10. D’une part, comme il a été dit au point 7, M. H A s’est d’abord prévalu de sa qualité de père des jeunes D, C et I H A avant de mentionner l’absence de lien de filiation avec ceux-ci. De telles allégations, formulées au soutien de la demande de visas des jeunes E, B et G, présentent un caractère frauduleux. D’autre part, il ressort des pièces du dossier que les jeunes E, B et G H A, dont, comme il a été dit au point 7, il n’est pas établi que l’intérêt supérieur serait d’être séparée de leur fratrie, résident au sein de leur famille et il n’est pas démontré que cette prise en charge ne pourrait se poursuivre. Dans ces conditions, la décision contestée n’a pas porté d’atteinte disproportionnée au droit des demanderesses de visas à mener une vie privée et familiale normale tel qu’il est garanti par l’article 8 de la convention européenne de sauvegarde des droits de l’homme et des libertés fondamentales.
11. En cinquième lieu, pour les mêmes motifs que ceux qui viennent d’être énoncés, la décision contestée n’est pas entachée d’une erreur manifeste d’appréciation quant aux conséquences de la décision sur la situation personnelle du requérant ni des demanderesses de visas.
12. Il résulte de tout ce qui précède, sans qu’il soit besoin de prescrire une analyse génétique ni de se prononcer sur la demande de substitution de motif sollicitée en défense, que M. H A n’est pas fondé à soutenir que c’est à tort que, par le jugement attaqué, le tribunal administratif de Nantes a rejeté sa demande.
Sur les conclusions à fin d’injonction sous astreinte :
13. Le présent arrêt, qui rejette les conclusions à fin d’annulation présentées par M. H A, n’appelle aucune mesure d’exécution. Par suite, les conclusions à fin d’injonction sous astreinte présentées par le requérant doivent être rejetées.
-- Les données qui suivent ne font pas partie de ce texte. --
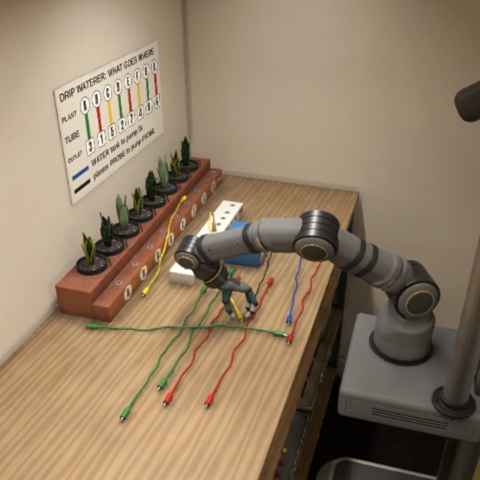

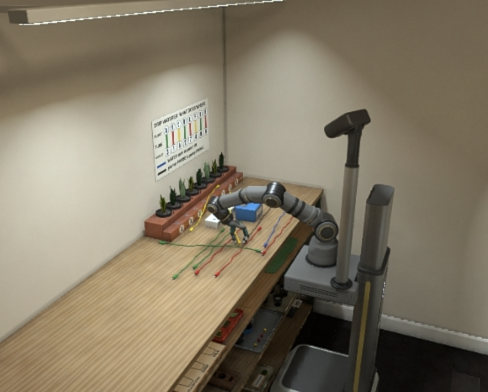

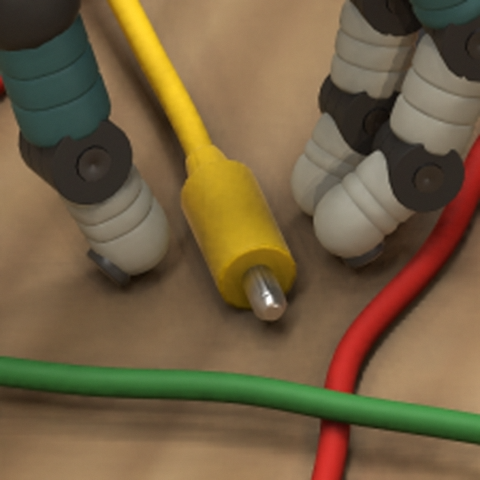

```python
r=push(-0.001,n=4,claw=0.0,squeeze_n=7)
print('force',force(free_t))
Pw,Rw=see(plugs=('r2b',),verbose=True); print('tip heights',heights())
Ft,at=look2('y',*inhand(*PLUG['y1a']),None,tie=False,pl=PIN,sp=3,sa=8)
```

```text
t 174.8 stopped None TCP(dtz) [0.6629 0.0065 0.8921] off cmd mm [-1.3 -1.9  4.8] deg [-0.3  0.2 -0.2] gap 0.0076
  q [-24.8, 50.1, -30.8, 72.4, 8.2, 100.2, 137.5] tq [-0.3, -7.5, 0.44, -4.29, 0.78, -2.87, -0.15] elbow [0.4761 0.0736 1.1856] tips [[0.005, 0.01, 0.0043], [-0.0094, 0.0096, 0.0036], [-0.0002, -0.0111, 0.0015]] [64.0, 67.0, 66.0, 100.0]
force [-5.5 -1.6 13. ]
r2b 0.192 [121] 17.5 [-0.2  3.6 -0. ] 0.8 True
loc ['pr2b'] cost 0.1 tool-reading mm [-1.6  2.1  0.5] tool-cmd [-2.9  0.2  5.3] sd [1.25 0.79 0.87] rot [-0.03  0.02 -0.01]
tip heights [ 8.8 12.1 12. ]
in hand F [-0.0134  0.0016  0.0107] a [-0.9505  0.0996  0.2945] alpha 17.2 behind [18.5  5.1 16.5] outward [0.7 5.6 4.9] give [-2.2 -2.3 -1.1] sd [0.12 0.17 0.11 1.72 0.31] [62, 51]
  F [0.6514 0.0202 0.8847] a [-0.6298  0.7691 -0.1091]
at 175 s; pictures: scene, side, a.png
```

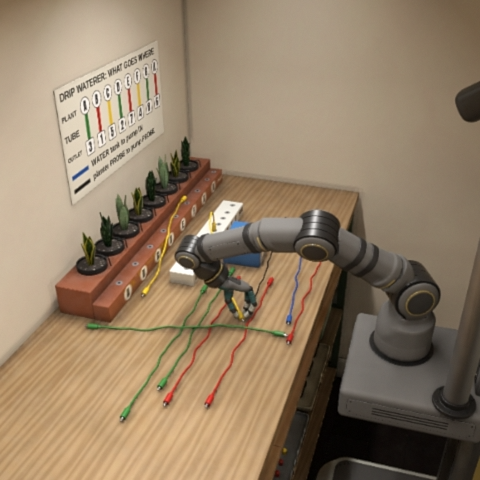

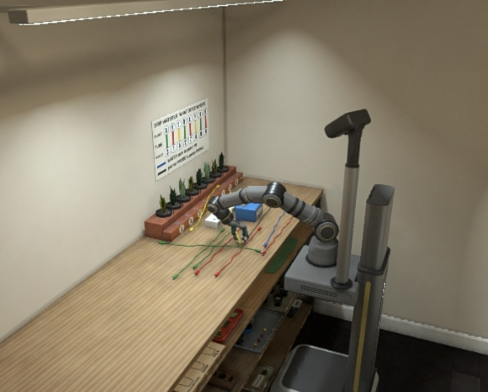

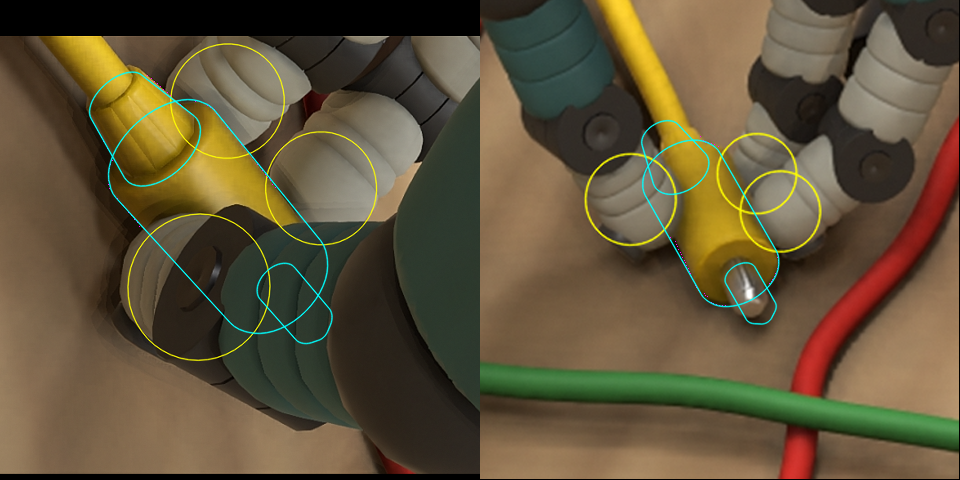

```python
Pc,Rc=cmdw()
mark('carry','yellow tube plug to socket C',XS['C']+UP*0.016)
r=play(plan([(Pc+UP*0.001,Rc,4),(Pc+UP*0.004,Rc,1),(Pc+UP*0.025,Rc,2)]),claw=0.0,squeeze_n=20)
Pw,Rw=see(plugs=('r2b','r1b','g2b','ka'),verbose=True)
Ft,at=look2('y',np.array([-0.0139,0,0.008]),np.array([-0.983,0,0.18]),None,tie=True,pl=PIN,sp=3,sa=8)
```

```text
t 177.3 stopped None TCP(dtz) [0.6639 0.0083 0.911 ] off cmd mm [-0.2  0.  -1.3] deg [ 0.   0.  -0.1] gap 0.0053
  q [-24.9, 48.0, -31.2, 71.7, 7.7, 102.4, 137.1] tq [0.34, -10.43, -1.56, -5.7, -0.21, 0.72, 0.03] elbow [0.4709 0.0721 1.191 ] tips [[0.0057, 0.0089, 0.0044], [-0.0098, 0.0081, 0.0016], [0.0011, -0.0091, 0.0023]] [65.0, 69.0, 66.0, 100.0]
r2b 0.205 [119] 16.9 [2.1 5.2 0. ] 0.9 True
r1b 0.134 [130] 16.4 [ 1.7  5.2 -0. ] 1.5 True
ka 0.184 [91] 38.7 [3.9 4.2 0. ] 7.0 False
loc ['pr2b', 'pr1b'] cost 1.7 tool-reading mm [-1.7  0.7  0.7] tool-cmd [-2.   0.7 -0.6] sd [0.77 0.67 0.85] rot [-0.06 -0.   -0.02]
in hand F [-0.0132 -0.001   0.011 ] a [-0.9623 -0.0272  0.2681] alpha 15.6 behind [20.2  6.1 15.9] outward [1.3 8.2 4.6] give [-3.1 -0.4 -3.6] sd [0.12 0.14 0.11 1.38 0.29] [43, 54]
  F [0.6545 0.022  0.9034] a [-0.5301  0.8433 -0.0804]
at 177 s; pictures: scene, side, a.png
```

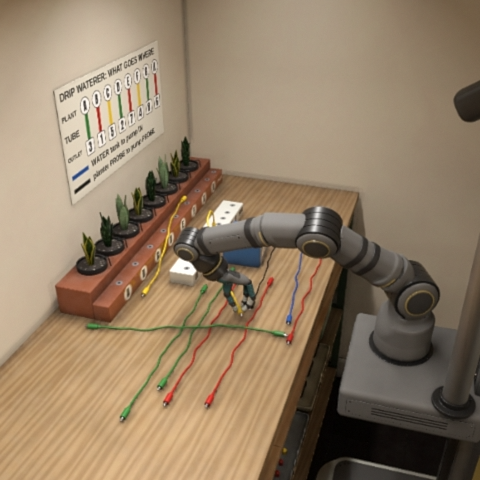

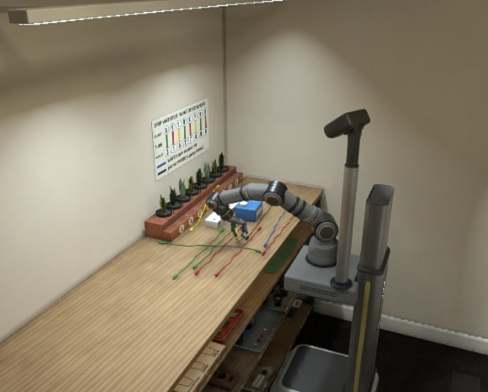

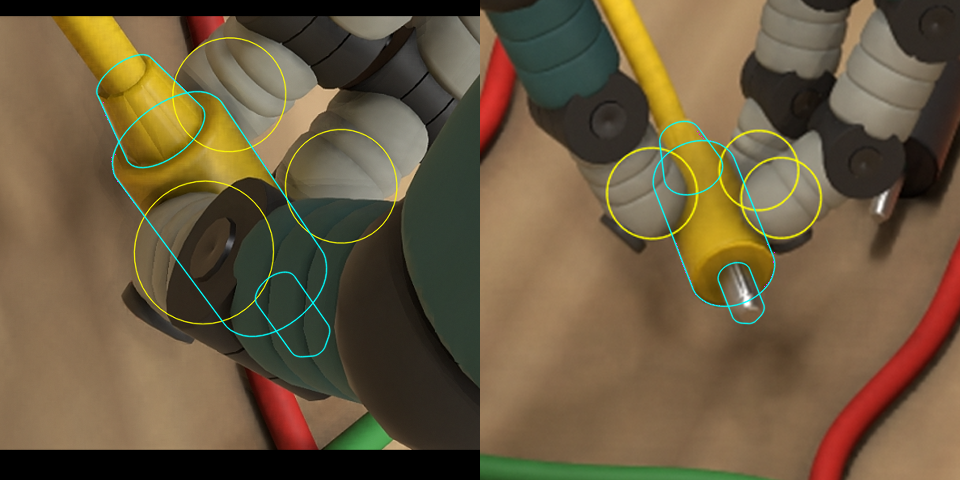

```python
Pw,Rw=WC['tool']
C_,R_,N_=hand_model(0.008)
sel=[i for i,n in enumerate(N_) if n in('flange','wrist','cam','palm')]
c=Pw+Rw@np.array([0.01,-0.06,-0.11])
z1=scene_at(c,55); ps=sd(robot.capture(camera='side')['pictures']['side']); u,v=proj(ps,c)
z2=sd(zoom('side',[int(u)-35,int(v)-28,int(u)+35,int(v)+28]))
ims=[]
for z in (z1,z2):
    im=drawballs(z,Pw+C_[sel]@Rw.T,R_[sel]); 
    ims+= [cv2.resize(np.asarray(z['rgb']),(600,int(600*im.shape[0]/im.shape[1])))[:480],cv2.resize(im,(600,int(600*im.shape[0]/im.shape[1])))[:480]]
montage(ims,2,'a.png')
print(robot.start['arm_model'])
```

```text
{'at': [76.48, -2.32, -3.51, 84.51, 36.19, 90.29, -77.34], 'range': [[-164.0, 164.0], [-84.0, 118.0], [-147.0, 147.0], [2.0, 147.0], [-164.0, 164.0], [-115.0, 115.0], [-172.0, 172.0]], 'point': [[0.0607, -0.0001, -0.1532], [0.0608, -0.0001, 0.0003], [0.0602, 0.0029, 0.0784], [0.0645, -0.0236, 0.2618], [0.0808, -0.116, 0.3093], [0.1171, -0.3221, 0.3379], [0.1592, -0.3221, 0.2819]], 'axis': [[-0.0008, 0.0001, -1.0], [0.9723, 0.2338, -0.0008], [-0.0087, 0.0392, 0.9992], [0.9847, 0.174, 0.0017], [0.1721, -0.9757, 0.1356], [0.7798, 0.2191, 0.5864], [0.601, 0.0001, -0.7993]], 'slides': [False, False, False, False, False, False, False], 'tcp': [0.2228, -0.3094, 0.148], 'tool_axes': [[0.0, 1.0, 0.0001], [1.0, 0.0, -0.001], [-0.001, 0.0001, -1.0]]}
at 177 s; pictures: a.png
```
Sur les frais liés au litige :
14. Les dispositions de l’article L. 761-1 du code de justice administrative font obstacle à ce que soit mis à la charge de l’Etat, qui n’est pas, dans la présente instance, la partie perdante, le versement de la somme demandée par le conseil de M. H A en application des dispositions combinées des articles 37 de la loi du 10 juillet 1991 et L. 761-1 du code de justice administrative.
DÉCIDE :
Article 1er : La requête de M. H A est rejetée.
Article 2 : Le présent arrêt sera notifié à M. F H A et au ministre de l’intérieur.
Délibéré après l’audience du 27 février 2025, à laquelle siégeaient :
— M. Degommier, président de chambre,
— M. Rivas, président-assesseur,
— Mme Dubost, première conseillère.
Rendu public par mise à disposition au greffe le 18 mars 2025.
La rapporteure,
A.-M. DUBOST
Le président,
S. DEGOMMIERLa présidente,
C. BUFFETLa greffière,
S. PIERODÉ
La greffière,
BOURON
La République mande et ordonne au ministre de l’intérieur en ce qui le concerne, et à tous commissaires de justice à ce requis en ce qui concerne les voies de droit commun contre les parties privées, de pourvoir à l’exécution de la présente décision.